When I was in my first year of university one of my profs arranged a jazz trio to play for one of our classes. I only remember one member of the trio – John Geggie – but I remember his performance that afternoon in my mind’s eye as vividly as if it were yesterday.
John was young and talented, but what did I know? This was the first time I had heard a live jazz combo and it was a style of music I had never listened to at all. What I did know (at the time) was that music was the single most important thing in life, and clearly this John Geggie fellow knew it too. Watching him stand in the corner of the lecture hall and play his double bass with ferocious finesse, his eyes snapped tightly shut in REM-like concentration was inspiring and enthralling.
During the Q&A afterward I was too flummoxed to ask anything more intelligent than what that thing attached to the headstock was (it was a drop “C” button/contraption).
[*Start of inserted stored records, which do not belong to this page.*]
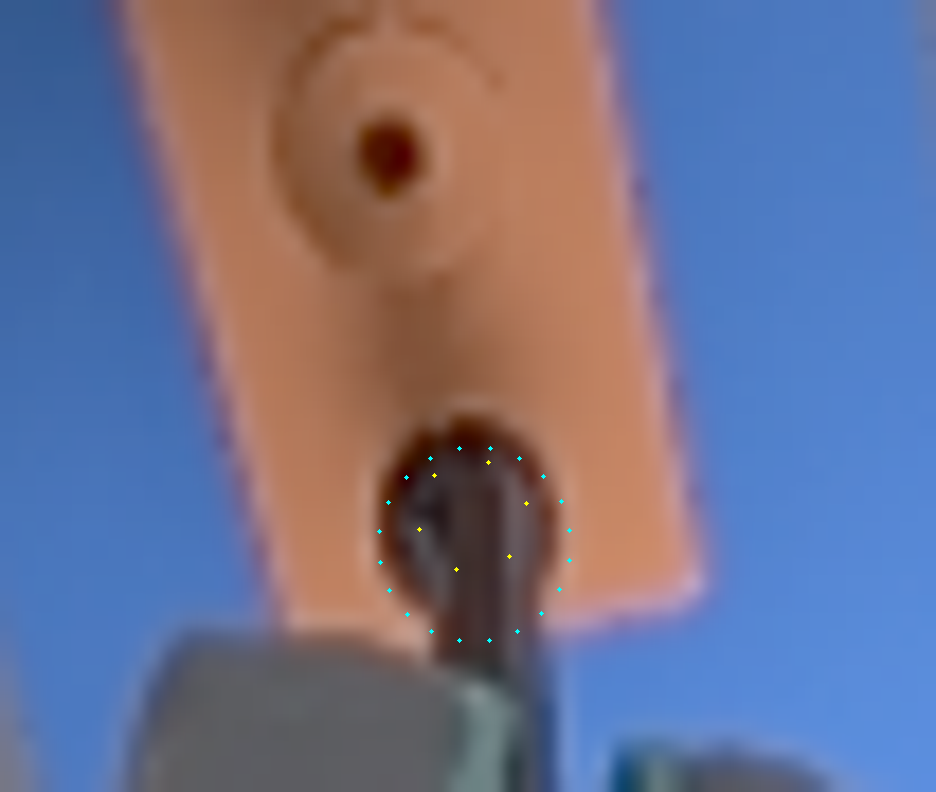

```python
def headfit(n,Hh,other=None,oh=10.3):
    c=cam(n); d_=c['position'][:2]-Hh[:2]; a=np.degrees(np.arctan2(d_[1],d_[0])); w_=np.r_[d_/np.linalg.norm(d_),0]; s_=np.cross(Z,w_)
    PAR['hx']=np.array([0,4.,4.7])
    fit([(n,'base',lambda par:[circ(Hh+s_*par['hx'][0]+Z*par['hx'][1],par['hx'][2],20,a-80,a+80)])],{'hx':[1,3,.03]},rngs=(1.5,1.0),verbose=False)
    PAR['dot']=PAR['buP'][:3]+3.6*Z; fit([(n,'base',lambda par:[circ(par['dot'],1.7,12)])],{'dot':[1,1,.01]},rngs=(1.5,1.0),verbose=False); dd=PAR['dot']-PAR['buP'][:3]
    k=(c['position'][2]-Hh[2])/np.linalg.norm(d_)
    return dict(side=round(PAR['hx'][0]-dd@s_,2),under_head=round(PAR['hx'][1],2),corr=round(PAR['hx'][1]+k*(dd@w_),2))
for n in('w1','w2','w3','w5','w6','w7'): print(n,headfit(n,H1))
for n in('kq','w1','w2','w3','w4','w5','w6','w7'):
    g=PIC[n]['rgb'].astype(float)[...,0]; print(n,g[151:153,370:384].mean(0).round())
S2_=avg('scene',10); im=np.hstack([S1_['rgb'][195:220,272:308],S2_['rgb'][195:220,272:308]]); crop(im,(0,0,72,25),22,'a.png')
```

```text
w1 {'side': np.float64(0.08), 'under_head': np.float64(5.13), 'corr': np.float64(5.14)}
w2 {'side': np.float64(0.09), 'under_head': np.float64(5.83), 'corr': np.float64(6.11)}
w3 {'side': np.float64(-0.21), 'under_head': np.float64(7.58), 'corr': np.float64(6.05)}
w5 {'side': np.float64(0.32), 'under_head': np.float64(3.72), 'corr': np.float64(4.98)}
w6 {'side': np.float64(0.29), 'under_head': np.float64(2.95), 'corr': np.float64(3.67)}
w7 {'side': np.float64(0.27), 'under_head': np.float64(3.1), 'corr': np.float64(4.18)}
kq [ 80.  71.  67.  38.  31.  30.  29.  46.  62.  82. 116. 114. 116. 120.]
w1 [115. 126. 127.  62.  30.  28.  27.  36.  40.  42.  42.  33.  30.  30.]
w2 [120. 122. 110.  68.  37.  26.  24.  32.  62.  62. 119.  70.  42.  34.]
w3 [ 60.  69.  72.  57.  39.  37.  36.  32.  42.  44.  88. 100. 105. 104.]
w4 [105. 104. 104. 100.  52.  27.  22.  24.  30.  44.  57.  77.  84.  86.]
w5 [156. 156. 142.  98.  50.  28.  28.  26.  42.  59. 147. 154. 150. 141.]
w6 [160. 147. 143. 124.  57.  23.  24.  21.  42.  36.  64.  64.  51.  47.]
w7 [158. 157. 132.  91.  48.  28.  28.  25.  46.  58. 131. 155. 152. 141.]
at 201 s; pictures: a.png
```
Regardless, I’ll always have John Geggie (and Professor Gillmor) to thank for my introduction to live jazz.
But this ticket isn’t from that ‘show’ (which wasn’t actually a show as much as it was a live series of audio examples to accompany a lecture), nor is this ticket from any of the dozens of times I’ve seen John Geggie play around town since he opened my ears to live jazz (the man has lived his life as an absolutely integral member of the Ottawa music scene playing jazz, classical and improv all over the city, always).
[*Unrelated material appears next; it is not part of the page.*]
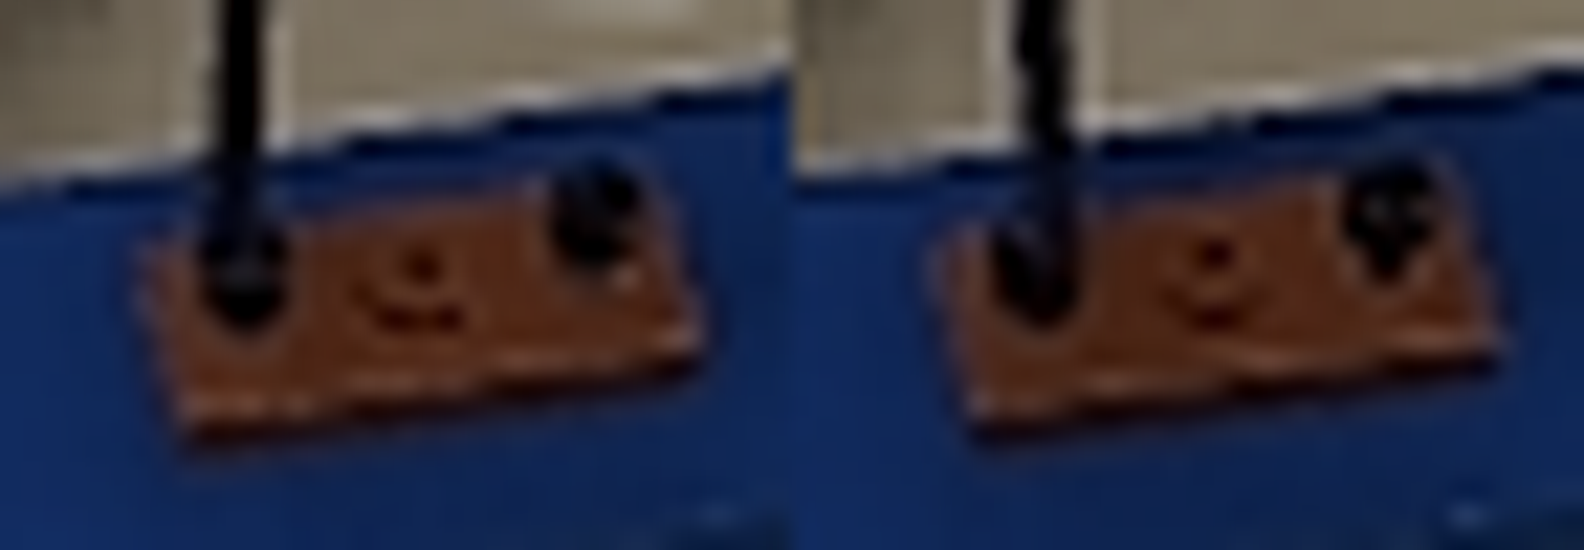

No, this ticket is from January 28th, 2006, the time he asked trumpet virtuoso Cuong Vu and my favourite living guitarist Kevin Breit to join him for a series Geggie was hosting at the National Arts Centre’s 4th Stage.
And what a show it was. Three astounding players with their ears wide open bouncing fragments of brilliance off of each other (and jamming out the especially good parts) for ninety minutes straight in a small, intimate room just a stroll from my house. It was quirky, angular, and beautiful.
For John Geggie I’m guessing it was just another instalment in an endless string of incredible musical happenings, rehearsals, meetings, and mashups that he calls life.